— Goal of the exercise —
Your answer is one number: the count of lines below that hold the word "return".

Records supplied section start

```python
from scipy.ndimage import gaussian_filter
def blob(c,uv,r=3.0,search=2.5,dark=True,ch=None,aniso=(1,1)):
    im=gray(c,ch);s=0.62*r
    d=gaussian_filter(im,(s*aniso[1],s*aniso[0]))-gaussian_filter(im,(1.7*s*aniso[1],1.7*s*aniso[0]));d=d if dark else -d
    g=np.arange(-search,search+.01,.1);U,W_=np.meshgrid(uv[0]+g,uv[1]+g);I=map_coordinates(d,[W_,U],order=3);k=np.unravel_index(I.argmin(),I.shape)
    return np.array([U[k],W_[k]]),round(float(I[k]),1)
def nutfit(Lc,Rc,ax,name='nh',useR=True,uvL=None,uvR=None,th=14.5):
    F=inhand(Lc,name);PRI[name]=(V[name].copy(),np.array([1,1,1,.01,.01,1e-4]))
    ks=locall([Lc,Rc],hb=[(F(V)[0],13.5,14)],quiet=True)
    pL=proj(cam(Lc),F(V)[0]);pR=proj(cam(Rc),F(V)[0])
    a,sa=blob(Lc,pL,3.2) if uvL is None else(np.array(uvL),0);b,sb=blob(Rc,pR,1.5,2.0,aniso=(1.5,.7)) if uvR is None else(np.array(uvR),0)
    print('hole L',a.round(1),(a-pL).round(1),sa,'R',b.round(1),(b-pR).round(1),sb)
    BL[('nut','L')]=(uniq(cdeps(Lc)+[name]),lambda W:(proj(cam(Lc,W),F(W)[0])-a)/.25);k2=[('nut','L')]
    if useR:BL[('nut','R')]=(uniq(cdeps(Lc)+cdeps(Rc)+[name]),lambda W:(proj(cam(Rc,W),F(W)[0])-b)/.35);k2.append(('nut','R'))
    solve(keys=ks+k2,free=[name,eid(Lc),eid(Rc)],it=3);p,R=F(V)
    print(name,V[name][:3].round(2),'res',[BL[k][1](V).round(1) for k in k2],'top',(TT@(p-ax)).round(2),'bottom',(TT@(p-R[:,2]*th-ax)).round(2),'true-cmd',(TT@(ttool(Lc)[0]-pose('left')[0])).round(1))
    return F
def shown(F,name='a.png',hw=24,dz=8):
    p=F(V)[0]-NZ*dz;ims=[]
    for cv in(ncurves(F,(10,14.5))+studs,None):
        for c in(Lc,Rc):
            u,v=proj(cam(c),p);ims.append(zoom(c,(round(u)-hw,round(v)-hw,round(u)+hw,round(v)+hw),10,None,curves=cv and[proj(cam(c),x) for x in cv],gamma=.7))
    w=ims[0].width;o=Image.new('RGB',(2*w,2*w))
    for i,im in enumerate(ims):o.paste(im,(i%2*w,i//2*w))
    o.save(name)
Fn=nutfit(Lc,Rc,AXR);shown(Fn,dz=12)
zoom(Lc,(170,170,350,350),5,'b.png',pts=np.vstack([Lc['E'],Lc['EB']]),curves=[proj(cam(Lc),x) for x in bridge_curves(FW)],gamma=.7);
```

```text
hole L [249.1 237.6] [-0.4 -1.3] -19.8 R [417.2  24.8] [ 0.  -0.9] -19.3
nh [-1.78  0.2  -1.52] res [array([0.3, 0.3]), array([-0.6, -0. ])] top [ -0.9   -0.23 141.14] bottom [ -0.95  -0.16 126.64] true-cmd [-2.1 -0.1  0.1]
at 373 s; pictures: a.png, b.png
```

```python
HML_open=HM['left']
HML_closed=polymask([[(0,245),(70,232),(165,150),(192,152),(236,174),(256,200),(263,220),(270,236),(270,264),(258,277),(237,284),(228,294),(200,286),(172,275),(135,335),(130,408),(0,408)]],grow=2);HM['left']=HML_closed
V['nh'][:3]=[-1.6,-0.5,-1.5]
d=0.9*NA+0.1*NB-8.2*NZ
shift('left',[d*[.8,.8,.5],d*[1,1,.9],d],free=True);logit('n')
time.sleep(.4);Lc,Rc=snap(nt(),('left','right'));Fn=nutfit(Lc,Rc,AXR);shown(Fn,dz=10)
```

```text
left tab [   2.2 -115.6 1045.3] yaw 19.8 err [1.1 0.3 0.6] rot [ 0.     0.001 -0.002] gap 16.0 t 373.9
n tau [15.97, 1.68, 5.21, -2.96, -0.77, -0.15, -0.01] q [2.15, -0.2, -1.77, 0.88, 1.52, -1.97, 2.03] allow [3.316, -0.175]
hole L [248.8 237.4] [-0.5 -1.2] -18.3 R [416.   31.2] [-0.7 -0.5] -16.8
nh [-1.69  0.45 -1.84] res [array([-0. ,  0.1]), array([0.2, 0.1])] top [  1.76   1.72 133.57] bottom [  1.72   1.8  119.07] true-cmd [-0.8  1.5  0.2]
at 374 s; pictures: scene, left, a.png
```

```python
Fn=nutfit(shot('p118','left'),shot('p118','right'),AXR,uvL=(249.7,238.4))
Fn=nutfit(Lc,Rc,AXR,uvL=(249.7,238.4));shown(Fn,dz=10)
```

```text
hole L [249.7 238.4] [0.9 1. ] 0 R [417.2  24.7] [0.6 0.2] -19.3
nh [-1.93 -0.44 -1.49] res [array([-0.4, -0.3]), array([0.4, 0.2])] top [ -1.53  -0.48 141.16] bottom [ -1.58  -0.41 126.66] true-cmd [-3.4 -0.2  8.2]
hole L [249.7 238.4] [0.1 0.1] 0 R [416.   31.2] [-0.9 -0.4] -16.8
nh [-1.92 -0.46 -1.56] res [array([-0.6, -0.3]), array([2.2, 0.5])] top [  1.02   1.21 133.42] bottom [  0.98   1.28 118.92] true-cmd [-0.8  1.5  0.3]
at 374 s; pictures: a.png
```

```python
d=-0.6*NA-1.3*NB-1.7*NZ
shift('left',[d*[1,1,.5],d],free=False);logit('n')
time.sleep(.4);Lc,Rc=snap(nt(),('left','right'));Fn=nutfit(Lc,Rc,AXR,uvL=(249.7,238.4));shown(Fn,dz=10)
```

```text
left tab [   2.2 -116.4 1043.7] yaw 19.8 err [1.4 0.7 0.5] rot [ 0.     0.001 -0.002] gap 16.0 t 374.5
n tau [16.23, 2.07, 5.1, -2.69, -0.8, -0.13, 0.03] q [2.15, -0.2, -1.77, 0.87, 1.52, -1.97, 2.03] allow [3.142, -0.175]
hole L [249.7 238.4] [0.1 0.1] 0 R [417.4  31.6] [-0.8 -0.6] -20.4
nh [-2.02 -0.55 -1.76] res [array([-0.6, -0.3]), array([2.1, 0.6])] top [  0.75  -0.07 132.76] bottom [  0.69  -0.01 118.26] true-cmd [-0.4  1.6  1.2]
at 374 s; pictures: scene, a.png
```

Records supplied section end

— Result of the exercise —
2